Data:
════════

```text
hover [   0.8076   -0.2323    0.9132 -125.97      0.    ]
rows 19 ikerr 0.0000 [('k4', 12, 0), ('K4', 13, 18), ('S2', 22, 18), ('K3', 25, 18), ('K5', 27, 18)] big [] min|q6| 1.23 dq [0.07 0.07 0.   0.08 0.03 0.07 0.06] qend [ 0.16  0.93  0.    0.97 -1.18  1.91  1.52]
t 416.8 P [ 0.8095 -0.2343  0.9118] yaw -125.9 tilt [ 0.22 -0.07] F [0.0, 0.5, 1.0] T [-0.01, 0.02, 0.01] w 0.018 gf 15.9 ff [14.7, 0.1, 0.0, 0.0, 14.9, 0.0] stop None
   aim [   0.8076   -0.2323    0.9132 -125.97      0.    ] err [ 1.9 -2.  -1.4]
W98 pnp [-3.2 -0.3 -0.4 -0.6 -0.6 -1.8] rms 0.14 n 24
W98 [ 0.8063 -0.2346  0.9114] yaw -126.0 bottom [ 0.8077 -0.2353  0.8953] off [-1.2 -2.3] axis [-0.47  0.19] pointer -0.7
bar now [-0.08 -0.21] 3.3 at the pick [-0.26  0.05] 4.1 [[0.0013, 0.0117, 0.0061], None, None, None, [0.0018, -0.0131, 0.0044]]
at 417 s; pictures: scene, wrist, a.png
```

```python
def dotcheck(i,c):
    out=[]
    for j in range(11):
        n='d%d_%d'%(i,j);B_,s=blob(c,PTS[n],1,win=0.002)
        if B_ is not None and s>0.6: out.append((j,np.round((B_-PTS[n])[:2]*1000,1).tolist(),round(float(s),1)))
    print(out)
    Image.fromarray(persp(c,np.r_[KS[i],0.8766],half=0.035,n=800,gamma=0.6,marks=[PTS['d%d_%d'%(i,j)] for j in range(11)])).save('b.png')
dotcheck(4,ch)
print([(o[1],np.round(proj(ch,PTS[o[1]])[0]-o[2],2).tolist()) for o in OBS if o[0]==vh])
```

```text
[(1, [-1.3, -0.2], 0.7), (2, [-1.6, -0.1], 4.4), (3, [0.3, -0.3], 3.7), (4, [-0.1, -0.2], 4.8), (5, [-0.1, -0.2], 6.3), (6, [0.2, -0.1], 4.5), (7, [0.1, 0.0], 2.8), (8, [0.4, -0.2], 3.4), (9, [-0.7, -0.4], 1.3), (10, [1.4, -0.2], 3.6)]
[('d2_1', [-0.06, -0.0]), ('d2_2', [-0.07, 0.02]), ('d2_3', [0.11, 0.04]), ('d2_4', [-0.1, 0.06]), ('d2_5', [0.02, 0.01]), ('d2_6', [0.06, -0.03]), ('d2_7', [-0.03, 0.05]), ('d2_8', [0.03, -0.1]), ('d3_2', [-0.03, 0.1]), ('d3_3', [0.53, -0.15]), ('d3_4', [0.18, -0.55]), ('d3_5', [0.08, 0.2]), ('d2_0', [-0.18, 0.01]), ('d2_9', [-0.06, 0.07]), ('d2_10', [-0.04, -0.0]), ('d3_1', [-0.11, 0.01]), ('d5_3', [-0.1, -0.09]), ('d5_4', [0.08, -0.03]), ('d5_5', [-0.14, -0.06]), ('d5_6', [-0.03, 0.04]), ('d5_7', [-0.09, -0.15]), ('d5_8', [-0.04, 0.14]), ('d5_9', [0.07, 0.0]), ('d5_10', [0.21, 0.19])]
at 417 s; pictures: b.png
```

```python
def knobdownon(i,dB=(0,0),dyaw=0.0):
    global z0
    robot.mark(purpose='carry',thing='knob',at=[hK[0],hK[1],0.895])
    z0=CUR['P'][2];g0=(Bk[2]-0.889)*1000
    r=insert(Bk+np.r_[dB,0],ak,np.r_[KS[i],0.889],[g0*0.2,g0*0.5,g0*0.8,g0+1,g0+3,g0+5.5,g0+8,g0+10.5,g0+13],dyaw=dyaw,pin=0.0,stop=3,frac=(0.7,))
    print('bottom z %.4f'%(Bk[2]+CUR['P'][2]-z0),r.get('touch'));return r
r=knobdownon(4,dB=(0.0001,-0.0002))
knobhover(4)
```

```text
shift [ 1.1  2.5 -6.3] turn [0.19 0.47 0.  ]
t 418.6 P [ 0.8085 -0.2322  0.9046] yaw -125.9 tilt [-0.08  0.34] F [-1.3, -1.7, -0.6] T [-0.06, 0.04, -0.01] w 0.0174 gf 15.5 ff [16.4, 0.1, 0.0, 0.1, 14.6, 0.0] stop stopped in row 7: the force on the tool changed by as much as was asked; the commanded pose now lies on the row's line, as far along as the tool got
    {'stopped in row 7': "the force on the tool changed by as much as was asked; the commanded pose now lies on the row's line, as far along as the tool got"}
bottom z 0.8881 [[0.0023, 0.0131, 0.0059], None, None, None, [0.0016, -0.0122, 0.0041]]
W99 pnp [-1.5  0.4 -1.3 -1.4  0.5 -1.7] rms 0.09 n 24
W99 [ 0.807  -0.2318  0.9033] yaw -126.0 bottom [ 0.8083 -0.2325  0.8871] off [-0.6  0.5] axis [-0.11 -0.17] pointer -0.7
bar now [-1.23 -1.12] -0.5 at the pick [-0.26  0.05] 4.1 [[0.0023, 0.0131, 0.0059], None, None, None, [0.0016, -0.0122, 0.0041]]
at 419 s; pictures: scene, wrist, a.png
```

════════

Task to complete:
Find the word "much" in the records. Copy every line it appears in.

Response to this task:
t 418.6 P [ 0.8085 -0.2322  0.9046] yaw -125.9 tilt [-0.08  0.34] F [-1.3, -1.7, -0.6] T [-0.06, 0.04, -0.01] w 0.0174 gf 15.5 ff [16.4, 0.1, 0.0, 0.1, 14.6, 0.0] stop stopped in row 7: the force on the tool changed by as much as was asked; the commanded pose now lies on the row's line, as far along as the tool got
    {'stopped in row 7': "the force on the tool changed by as much as was asked; the commanded pose now lies on the row's line, as far along as the tool got"}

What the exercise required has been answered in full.